Por consequência, a aula de marcenaria agora está examinando a natureza da humanidade e como ela deve se relacionar com o restante da criação física. Este é um plano belo e profundo para integrar uma aula de marcenaria a essa imagem maior e fazê-lo de uma forma acessível aos estudantes do ensino médio. Eles ainda vão fazer mesas e prateleiras, mas todo o tom da aula foi elevado. Pontes foram construídas.
Quanto mais um professor for capaz de fazer essas conexões para seus alunos, mais lhes proporcionará uma visão do todo. Os professores devem conscientemente tentar transmitir essa ideia da imagem maior ao ensinar qualquer parte dela que lhes seja atribuída. É bom para os alunos contemplarem a misteriosa ordem na criação em uma aula de geometria. É bom para eles admirarem uma frase lindamente elaborada em um livro de história. É bom para eles repousarem no maravilhoso e poético fato de que toda a energia que alimenta seus corpos vem, em última instância, do sol. É bom para eles aprenderem com seus corpos, bem como com suas mentes. Afinal, somos uma união de corpo e mente, e não apenas durante esta vida terrena passageira como pensava Sócrates. Para transmitir a visão do todo, a educação deve integrar todas as partes em uma imagem maior e bela com Deus no centro, dando significado a todas as coisas. A redescoberta e a comunicação desse todo devem ser uma prioridade para qualquer boa escola.

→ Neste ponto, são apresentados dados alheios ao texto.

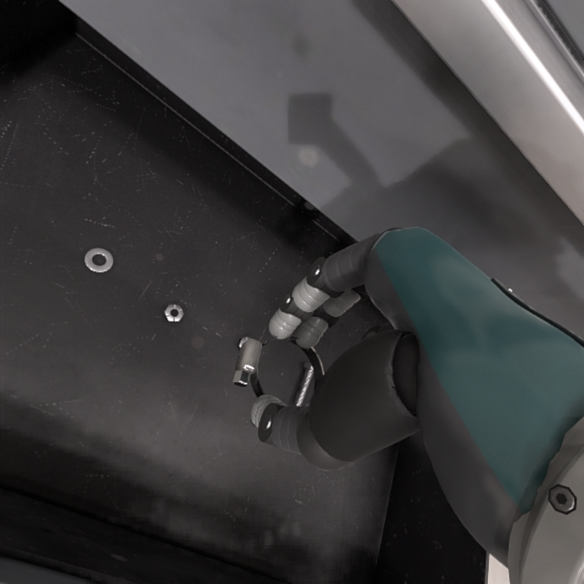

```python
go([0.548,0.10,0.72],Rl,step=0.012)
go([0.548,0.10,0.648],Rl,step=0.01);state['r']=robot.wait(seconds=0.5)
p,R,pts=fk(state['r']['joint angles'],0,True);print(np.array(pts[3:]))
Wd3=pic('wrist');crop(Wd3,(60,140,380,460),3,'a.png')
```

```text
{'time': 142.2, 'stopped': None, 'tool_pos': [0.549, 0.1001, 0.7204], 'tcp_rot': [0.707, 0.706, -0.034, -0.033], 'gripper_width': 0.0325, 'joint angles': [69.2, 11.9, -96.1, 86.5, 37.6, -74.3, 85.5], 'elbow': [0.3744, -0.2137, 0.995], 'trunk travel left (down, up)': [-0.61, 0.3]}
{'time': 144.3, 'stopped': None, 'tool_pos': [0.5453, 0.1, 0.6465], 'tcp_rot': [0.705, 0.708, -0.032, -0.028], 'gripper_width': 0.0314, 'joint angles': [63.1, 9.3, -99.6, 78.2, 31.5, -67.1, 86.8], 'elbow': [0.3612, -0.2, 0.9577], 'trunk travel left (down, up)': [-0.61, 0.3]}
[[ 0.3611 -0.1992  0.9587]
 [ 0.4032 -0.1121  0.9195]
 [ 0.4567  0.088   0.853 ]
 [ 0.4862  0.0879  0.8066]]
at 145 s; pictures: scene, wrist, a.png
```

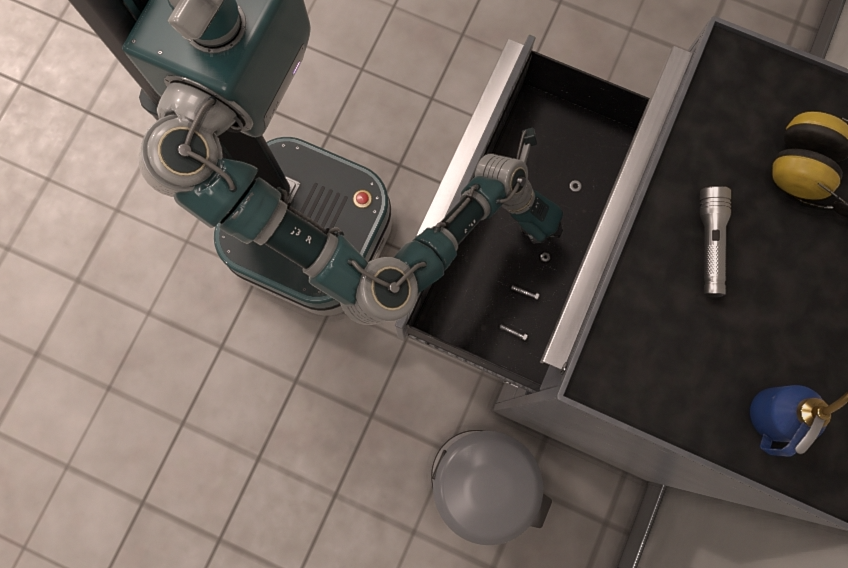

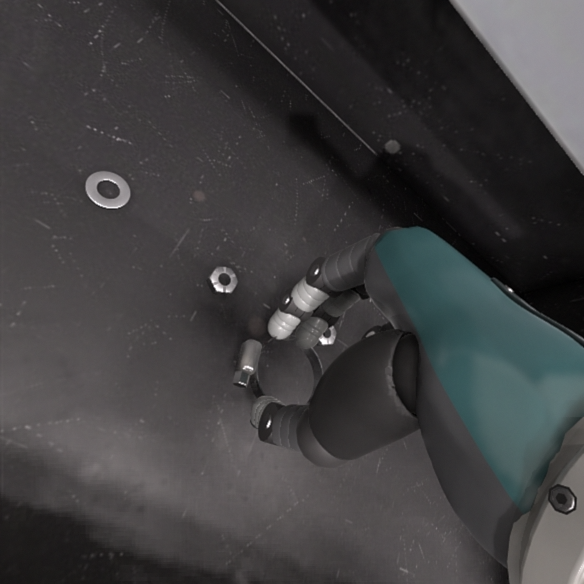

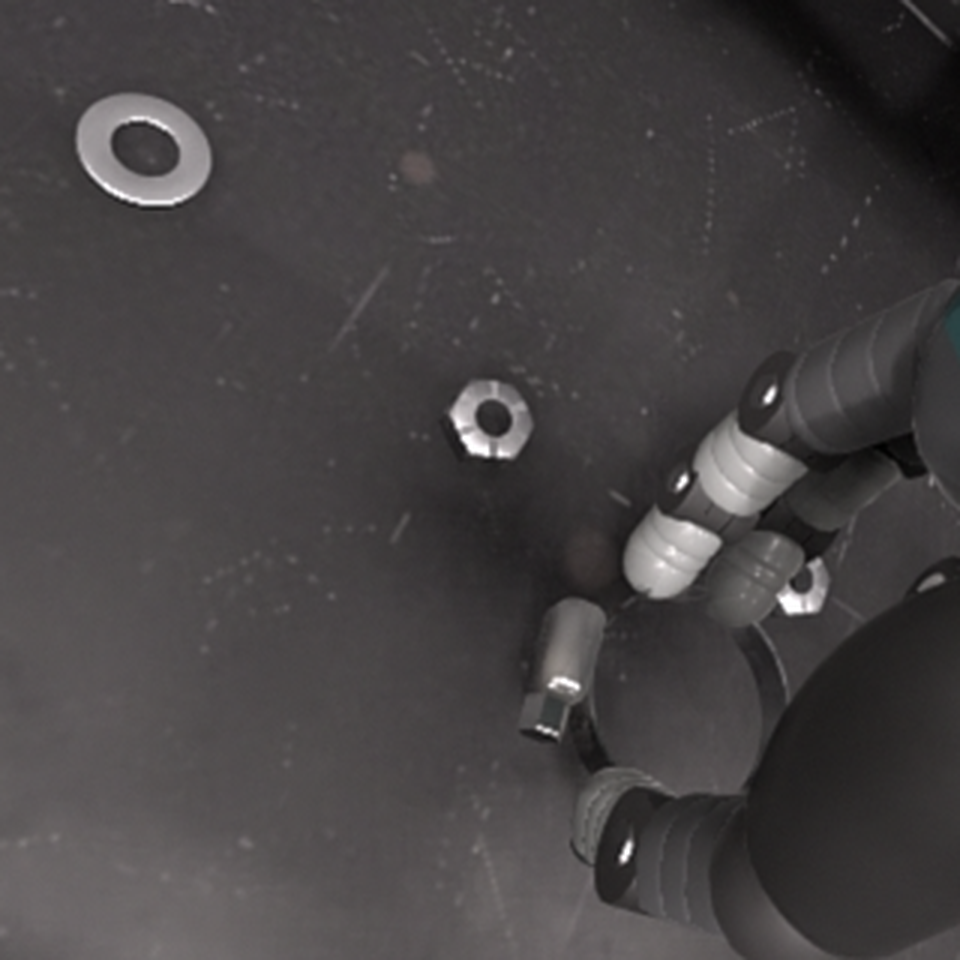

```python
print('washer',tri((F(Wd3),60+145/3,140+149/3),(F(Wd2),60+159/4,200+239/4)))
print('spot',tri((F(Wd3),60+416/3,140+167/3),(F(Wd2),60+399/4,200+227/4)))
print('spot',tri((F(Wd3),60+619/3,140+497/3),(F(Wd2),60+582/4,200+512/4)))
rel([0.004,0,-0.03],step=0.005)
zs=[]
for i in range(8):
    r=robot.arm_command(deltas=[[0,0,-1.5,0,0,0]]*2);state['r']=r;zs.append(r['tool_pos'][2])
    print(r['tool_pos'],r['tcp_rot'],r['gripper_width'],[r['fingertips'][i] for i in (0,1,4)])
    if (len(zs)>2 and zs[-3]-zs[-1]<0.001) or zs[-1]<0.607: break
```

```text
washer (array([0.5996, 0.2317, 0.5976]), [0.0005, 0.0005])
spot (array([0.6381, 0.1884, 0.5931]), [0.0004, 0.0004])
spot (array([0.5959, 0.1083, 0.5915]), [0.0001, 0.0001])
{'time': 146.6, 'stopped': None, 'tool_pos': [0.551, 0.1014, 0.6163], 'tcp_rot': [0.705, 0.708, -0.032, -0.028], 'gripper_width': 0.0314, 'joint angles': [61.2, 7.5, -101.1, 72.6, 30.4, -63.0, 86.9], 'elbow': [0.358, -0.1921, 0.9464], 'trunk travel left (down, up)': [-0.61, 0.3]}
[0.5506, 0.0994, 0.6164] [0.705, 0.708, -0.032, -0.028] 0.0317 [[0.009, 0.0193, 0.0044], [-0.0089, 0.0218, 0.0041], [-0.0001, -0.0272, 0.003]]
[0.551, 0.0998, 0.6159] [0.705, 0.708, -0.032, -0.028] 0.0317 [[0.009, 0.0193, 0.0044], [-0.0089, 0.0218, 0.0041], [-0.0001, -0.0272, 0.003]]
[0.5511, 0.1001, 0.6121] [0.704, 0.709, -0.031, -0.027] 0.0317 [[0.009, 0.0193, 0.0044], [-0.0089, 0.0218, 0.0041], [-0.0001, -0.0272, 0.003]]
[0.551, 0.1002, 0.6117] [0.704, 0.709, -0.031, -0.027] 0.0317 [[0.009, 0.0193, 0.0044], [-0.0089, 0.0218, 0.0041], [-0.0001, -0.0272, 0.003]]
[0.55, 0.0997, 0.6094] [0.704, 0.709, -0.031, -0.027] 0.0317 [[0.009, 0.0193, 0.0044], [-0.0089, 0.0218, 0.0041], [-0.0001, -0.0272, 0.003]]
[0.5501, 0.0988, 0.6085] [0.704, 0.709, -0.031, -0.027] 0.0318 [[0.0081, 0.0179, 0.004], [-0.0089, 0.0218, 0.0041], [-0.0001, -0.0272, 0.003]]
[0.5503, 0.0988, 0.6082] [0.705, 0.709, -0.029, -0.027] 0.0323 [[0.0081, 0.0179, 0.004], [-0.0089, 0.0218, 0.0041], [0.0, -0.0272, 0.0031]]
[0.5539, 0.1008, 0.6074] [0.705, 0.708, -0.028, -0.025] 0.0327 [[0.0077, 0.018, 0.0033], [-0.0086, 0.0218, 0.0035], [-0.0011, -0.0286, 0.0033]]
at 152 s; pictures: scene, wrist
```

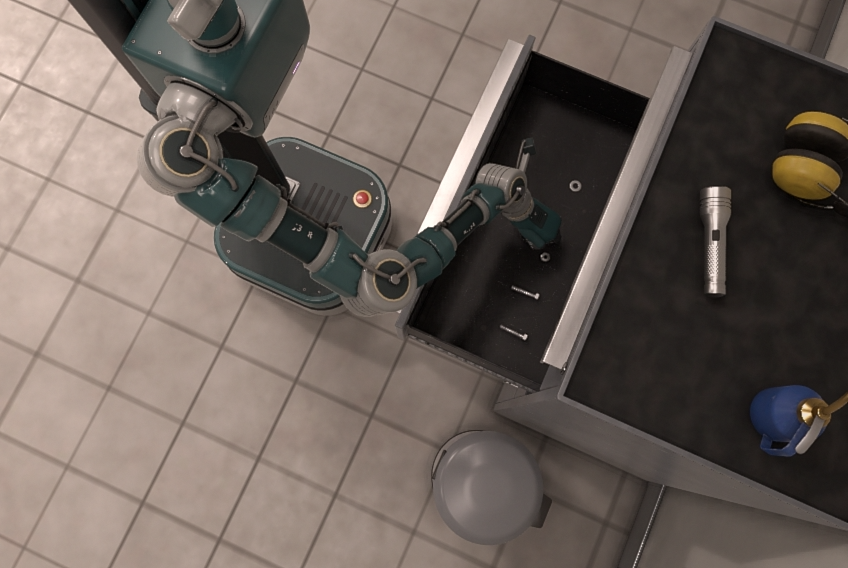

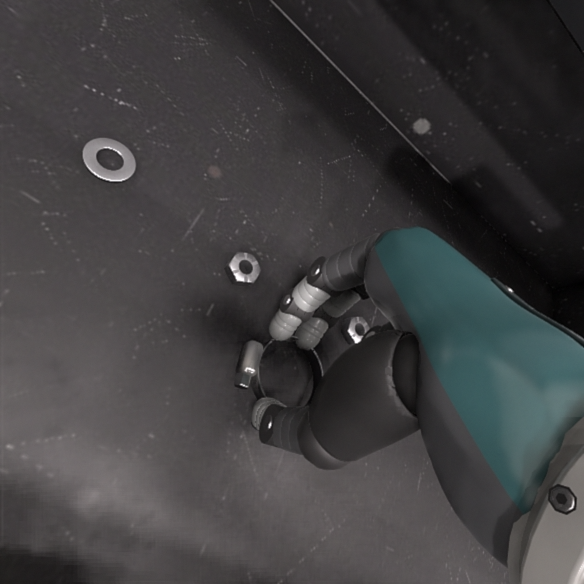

Finalmente, tudo isso me ocorreu enquanto suava no tempo quente, imaginando se meu buraco estava profundo o suficiente (e torcendo muito para que estivesse). Qualquer pessoa que passasse por mim poderia ter me confundido com um pedreiro, em vez do diretor da escola. O que eu estava fazendo só fazia sentido com uma compreensão adequada da imagem maior; uma visão integrada do todo. Minha própria situação era um pequeno exemplo que ilustrava o princípio maior que eu havia lido no dia anterior em “A Ideia de uma Universidade”. E essa fortuita situação agora me serve de lembrete enquanto planejo minhas próprias aulas para o próximo semestre. Lembrete que recebo de braços abertos.